Yunaldi Libra
Mahasiswa Magister Ilmu Komunikasi UPN Veteran Jakarta
WARGA Perumahan Bukit Pesanggerahan Indah 2, Bojonggede, Bogor, memilih melawan dengan cara yang unik untuk melawan gempuran sampah yang kian merajalela. Mereka memasang spanduk berisi sumpah serapah dan doa kutukan bagi pembuang sampah sembarangan. Terkesan lucu memang, tapi inilah salah satu potret nyata keputusasaan yang dijadikan alat perlawanan ekologis oleh masyarakat.
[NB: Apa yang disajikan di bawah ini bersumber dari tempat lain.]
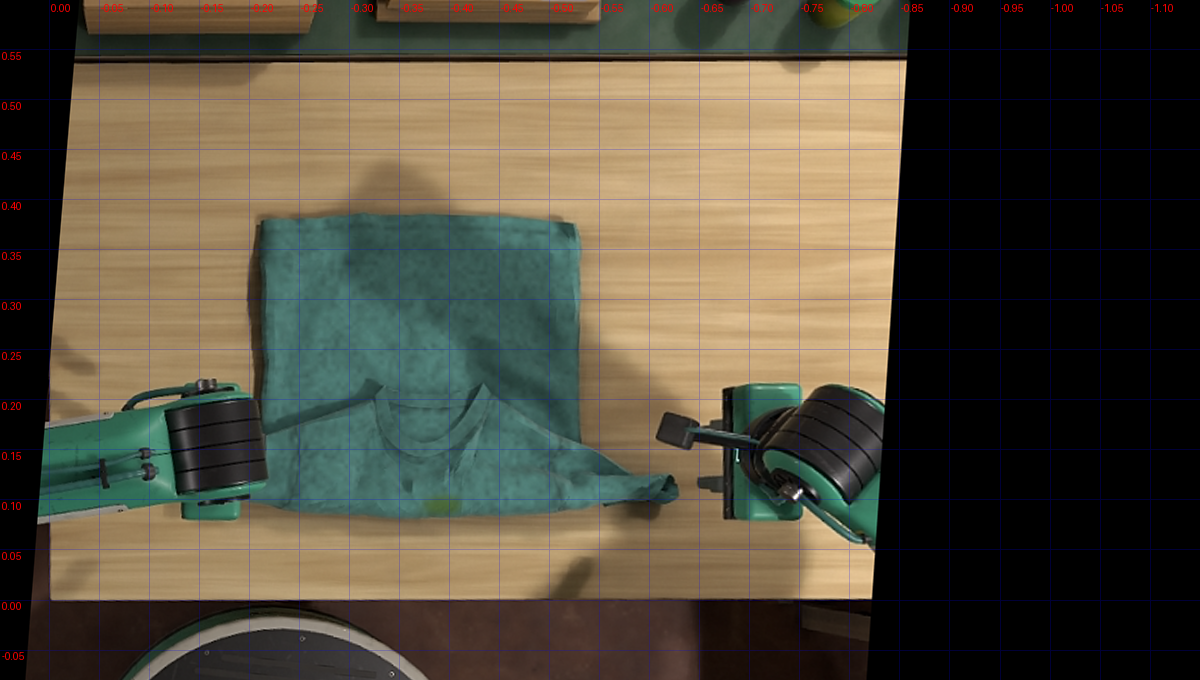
Kita sering melihat spanduk larangan buang sampah di mana-mana. Warga perumahan yang berlokasi di desa ragajaya ini, menulis narasi yang mampu membuat pembacanya tertegun.
“Demi Allah Saya Ikhlas, Anak Cucu Saya 7 Turunan Akan Menderita dan Sakit Berkepanjangan Jika Saya Buang Sampah di Sini.”
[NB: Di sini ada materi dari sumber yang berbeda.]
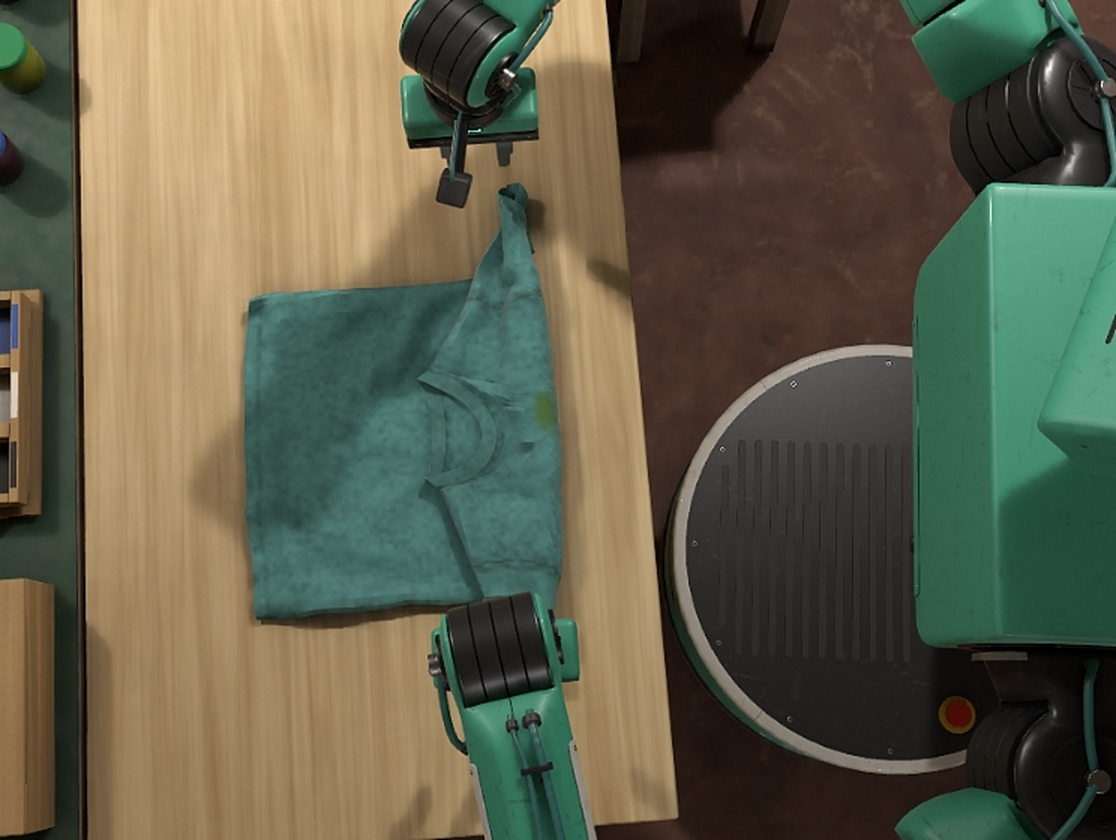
Narasi ini tentunya bukan kalimat dalam ceramah agama atau naskah yang diucapkan aktor dalam drama sinetron. Narasi “keras”ini adalah pesan warga yang ada di spanduk, yang dipasang di pinggir jalan tempat tumpukan sampah "kiriman" biasa bersarang. Bukan hanya di Bojonggede, fenomena serupa muncul di banyak kota. Di Bantul ada gambar pocong, di Jember ada ancaman “miskin tujuh turunan”, dan di Sukabumi tertulis “Hanya Monyet yang Buang Sampah Sembarangan”.
Spanduk-spanduk unik tersebut merupakan cerminan suara hati masyarakat yang sudah jengah, muak, dan marah. Tapi di sisi lain, mereka tidak pasrah begitu saja. Mereka melawan. Bukan dengan cara kekerasan, tapi dengan komunikasi yang menyentuh, bahkan menggelitik.
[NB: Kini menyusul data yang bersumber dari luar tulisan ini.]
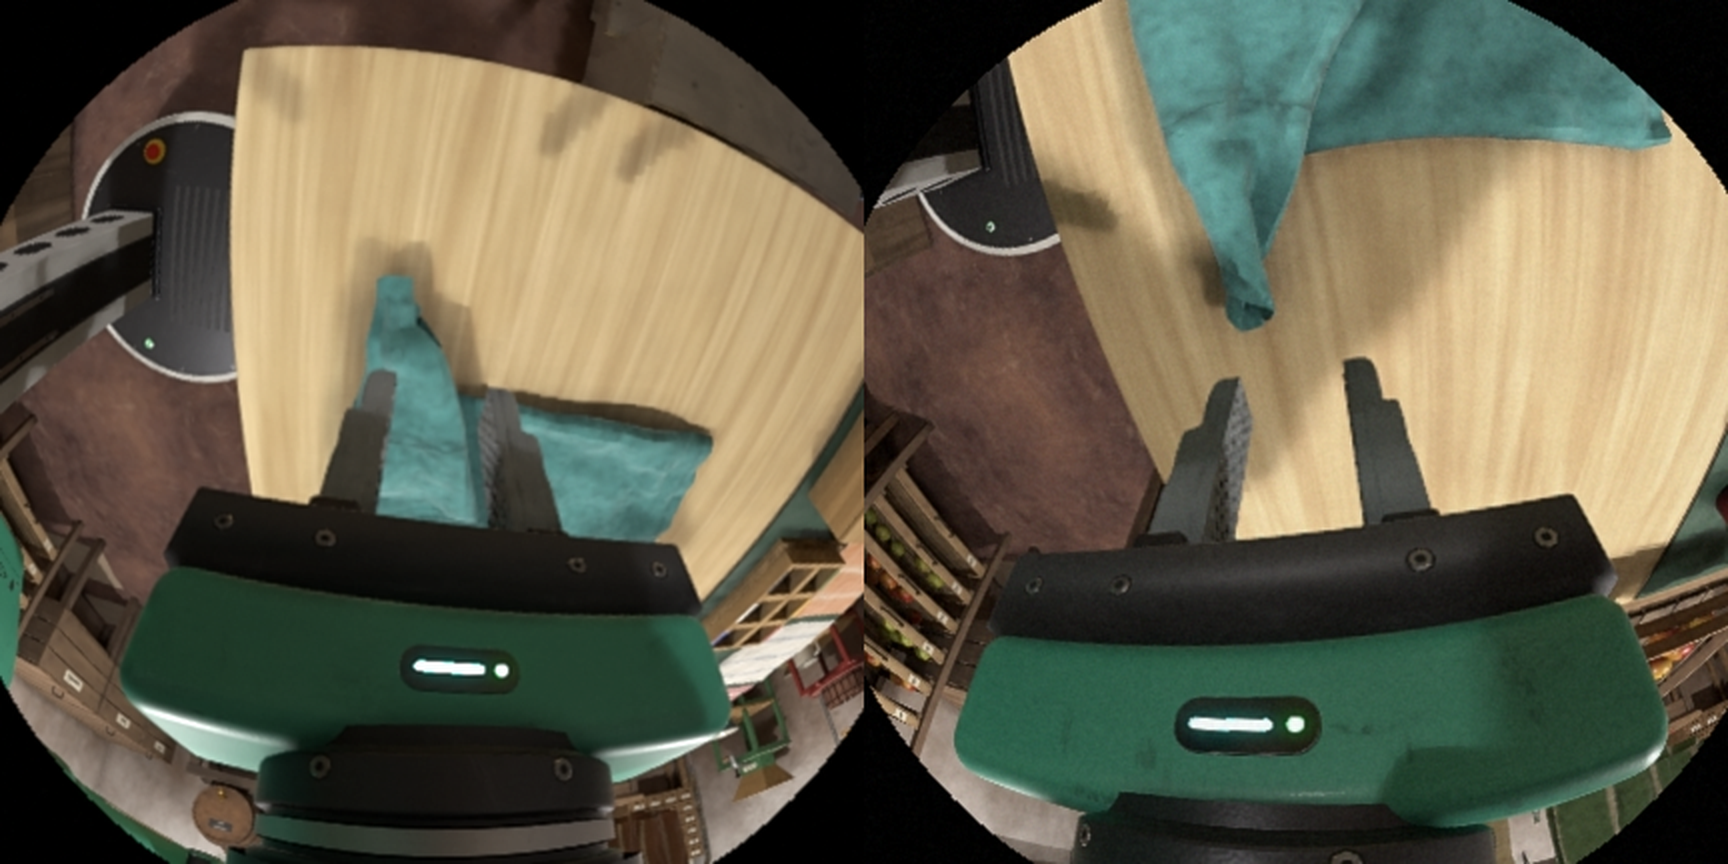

Melalui spanduk yang dibikin oleh warga perrumahan bukit pesanggerahan indah 2 kita bisa belajar bahwa tidak perlu papan reklame atau kampanye jutaan rupiah untuk menyampaikan komunikasi efektif kepada masyarakat. Spanduk plastik murah bisa menjadi alat komunikasi yang lebih tepat dari pada baliho resmi pemerintah. Kenapa? Karena narasi yang tertulis di spanduk tersebut datang langsung dari hati warga.
Meski menggunakan bahasa sehari hari, isi spanduk tersebut tidak basa basi dan penuh dengan emosi, karena memberi sentuhan religius, sindiran, bahkan ancaman. Semua itu dilakukan sebagai bentuk strategi yang mungkin tidak disadari. Namun cara itu mampu menghadirkan rasa malu, dan menggerakkan tanggung jawab, serta rasa hormat pada lingkungan (Jatmika, 2022).
Komunikasi visual berperan penting dalam menyampaikan pesan sosial dan ekologis. Menurut Kress dan van Leeuwen (2006), elemen visual mampu mentransmisikan informasi, dan juga membentuk makna sosial. Spanduk larangan buang sampah, yang ditempatkan secara strategis di titik-titik rawan pembuangan sampah, menjadi simbol perlawanan warga. Spanduk tersebut juga menjadi media komunikasi yang efektif untuk mengkomunikasikan nilai sosial tertentu, termasuk kepedulian, rasa malu, dan tanggung jawab sosial.
Dalam kerangka teoritis ecomedia, media adalah alat untuk menyampaikan informasi, dan juga menjadi bagian dari ekosistem sosial dan ekologis. Rust, Monani, dan Cubitt (2015) menjelaskan bahwa ecomedia mengaitkan komunikasi dengan konteks lingkungan, budaya, dan praktik sosial. Spanduk menjadi bagian dari lanskap ekologis untuk menyampaikan larangan, dan membentuk kesadaran serta respons terhadap masalah lingkungan.
Spanduk larangan buang sampah berfungsi sebagai bentuk nyata dari ecomedia, sederhana, murah, namun efektif dalam membentuk kesadaran ekologis. Spanduk tersebut juga menjadi alat kontrol sosial karena keberadaannya menciptakan tekanan moral bagi warga dan orang luar yang melewatinya. Bahkan, bentuk dan isi pesan menjadi viral di media sosial, memperkuat efeknya secara luas.